For those truly opposed, there's always the selective-orthodoxy approach: pretend the Vatican didn't really mean to allow altar girls. (You could call this the George Weigel approach to interpreting pronouncements from the Holy See.) Fr. Joseph Fessio, SJ, wrote on his blog last year:
I have it on authority of a Roman canonist who has been involved that even to this day, technically, female altar servers are not permitted by the Code of Canon Law.
Insider gossip is fun and everything, but: Isn't a letter from the Congregation for Divine Worship more or less the definition of having something on authority?
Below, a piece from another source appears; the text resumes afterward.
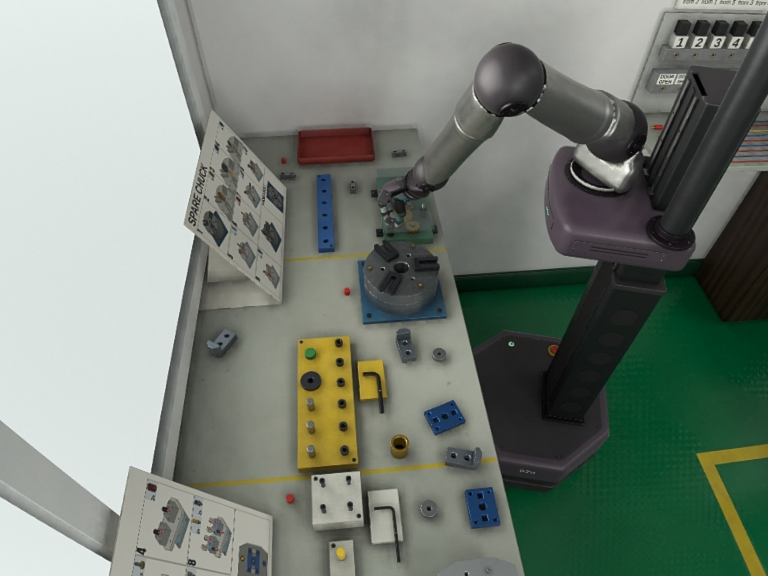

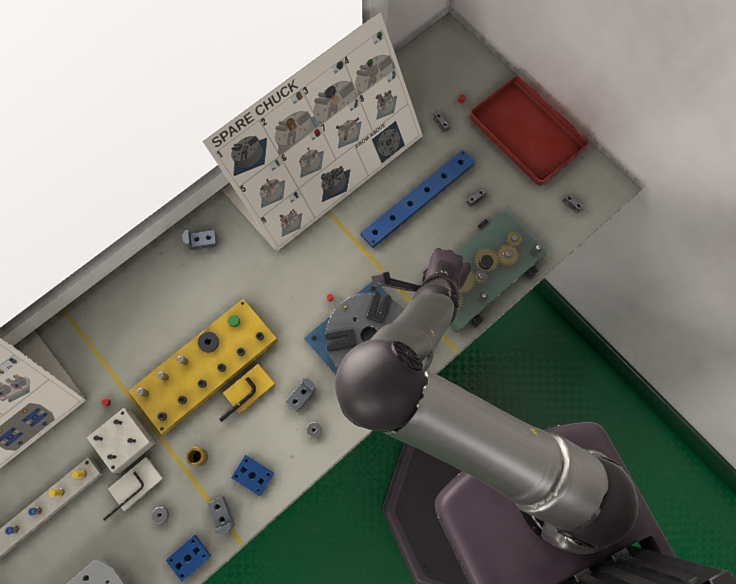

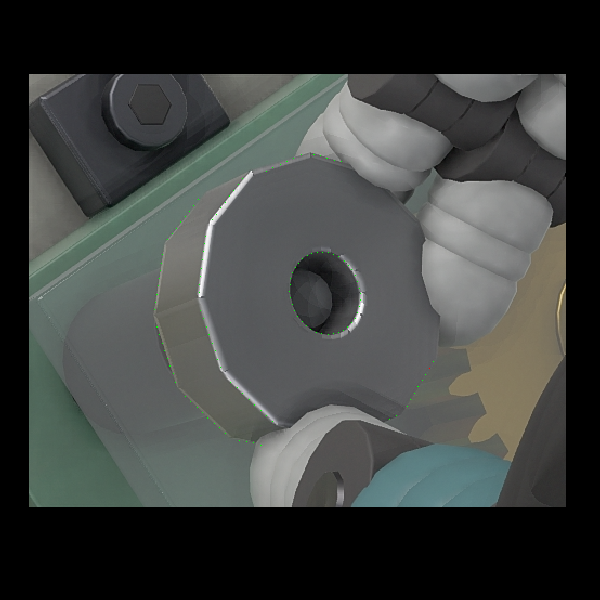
Another good example comes from Fr. Edward McNamara, LC, who writes a liturgy Q&A column for Zenit. (He actually answered a question about female altar servers this week, although it was focused on the extraordinary form.) His correspondents tend to be on the overscrupulous side. I also frequently get the impression the questioner has a bone to pick with some poor pastor. This example from 2004 delivers on both counts:
What is the Church's position on the use of female altar servers? May all of the servers be female, or must at least one be male? Do you feel that the use of female altar servers detracts from the building of vocations among young males?
Fr. McNamara is usually fair and careful in his answers. But in this case I have to give him a low mark for close reading. From his response (emphasis mine):
The 1994 letter states: "It will always be very appropriate to follow the noble tradition of having boys serve at the altar. As is well known, this has led to a reassuring development of priestly vocations. Thus the obligation to support such groups of altar boys will always continue.
The letter also recommends to bishops to consider "among other things the sensibilities of the faithful, the reasons which would motivate such permission and the different liturgical settings and congregations which gather for the Holy Mass.
Therefore the Holy See's recommendation is to retain as far as possible the custom of having only boys as servers. But it leaves to the bishop the choice of permitting women and girls for a good reason and to the pastor of each parish the decision as to whether to act on the bishop's permission.
Look again: the word "only" doesn't appear in the letter McNamara quotes. He added it, thus changing what the Vatican letter actually said while pretending to simply explain it. If the CDW had wanted to say "the custom of having only boys as servers" should be retained when possible, wouldn't they have used those words?
Finally: I think it should go without saying that the Church has no rules about the distribution of boy and girl servers at a given Mass. But Fr. McNamara never answers that question directly. Instead, he says this:
When girls do serve, it is probably best to aim for a mixture of boys and girls if only to avoid giving the impression to the congregation that Catholicism is above all a female activity.
Maybe it's just me, but—all things considered—I think the risk of giving that impression is pretty darn low.